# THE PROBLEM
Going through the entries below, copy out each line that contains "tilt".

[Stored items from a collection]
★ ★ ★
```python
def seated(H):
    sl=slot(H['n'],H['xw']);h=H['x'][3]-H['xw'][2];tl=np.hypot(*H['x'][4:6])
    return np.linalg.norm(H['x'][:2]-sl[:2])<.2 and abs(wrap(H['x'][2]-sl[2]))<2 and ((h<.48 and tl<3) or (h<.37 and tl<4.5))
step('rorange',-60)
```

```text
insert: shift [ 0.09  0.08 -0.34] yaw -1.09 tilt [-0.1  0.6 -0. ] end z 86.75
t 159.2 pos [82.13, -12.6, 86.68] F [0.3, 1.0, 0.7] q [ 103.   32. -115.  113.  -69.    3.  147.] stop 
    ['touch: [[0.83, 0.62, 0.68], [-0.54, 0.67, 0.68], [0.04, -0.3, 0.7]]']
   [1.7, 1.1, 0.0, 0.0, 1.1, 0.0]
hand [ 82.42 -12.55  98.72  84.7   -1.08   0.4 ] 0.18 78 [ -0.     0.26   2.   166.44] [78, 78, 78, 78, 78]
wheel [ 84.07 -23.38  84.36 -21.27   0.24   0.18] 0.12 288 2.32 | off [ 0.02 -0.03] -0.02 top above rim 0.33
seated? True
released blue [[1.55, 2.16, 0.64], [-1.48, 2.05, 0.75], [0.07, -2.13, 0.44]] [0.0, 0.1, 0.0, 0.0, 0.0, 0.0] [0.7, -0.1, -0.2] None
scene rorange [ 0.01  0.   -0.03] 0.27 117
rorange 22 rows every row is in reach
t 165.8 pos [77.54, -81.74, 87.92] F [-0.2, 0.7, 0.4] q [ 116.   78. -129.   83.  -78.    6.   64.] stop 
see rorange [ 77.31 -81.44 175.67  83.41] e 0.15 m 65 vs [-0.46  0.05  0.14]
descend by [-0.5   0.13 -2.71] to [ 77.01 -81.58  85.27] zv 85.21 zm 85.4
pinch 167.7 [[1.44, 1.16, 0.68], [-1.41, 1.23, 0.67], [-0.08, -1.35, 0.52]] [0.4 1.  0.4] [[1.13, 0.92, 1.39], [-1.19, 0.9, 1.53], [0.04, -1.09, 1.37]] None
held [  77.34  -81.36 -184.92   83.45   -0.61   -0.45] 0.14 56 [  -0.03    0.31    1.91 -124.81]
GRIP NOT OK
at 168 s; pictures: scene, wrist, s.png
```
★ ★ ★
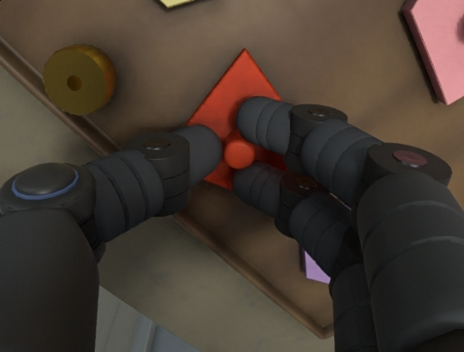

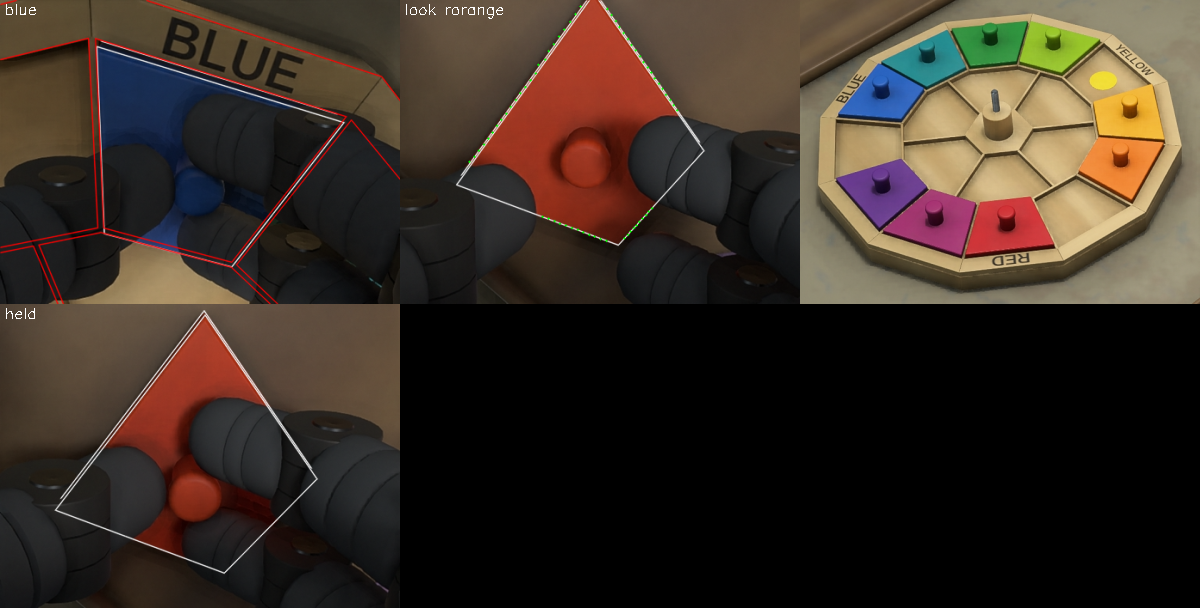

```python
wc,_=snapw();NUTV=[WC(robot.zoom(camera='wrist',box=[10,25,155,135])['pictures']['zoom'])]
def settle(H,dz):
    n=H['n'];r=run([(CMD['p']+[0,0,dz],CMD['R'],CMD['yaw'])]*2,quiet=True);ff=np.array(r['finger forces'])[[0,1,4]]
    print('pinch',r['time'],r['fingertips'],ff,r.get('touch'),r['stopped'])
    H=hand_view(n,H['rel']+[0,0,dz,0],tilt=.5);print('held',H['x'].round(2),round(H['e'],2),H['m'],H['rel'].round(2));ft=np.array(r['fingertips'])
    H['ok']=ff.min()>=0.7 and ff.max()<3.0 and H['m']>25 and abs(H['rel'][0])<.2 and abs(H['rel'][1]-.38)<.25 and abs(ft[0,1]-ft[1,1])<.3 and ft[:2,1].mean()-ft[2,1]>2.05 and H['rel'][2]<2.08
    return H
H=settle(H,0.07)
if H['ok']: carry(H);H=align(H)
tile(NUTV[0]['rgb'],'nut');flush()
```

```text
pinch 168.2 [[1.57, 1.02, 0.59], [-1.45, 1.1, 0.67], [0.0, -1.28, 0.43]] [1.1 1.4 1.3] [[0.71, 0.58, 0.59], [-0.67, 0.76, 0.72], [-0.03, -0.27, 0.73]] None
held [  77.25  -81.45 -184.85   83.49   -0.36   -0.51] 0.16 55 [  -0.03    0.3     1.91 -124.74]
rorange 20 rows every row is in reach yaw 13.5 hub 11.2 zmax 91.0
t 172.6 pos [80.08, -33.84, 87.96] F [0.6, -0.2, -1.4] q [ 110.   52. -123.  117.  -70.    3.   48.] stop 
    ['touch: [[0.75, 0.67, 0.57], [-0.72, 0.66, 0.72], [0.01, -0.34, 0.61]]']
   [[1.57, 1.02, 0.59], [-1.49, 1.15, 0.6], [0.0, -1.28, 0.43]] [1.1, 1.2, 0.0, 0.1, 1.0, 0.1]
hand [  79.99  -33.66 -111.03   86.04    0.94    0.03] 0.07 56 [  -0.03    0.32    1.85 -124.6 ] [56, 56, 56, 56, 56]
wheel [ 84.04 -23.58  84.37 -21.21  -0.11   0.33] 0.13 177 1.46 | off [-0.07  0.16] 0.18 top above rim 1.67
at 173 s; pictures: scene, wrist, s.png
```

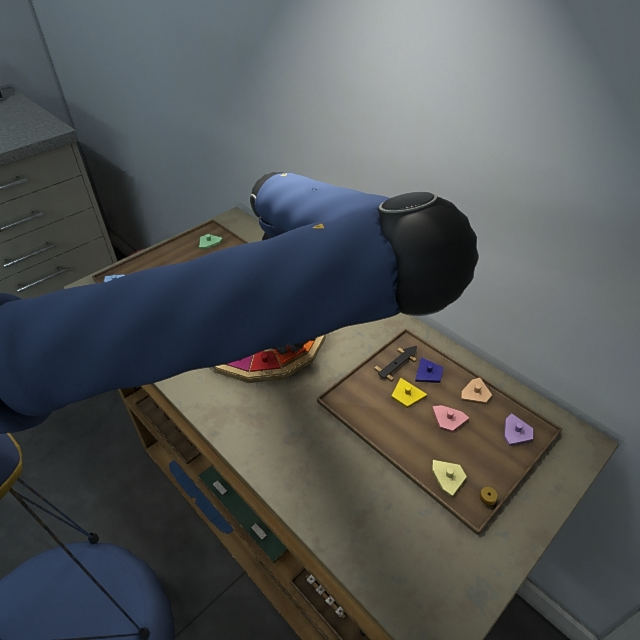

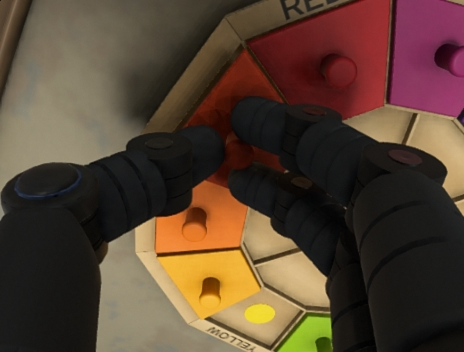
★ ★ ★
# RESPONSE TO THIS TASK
insert: shift [ 0.09  0.08 -0.34] yaw -1.09 tilt [-0.1  0.6 -0. ] end z 86.75
    H=hand_view(n,H['rel']+[0,0,dz,0],tilt=.5);print('held',H['x'].round(2),round(H['e'],2),H['m'],H['rel'].round(2));ft=np.array(r['fingertips'])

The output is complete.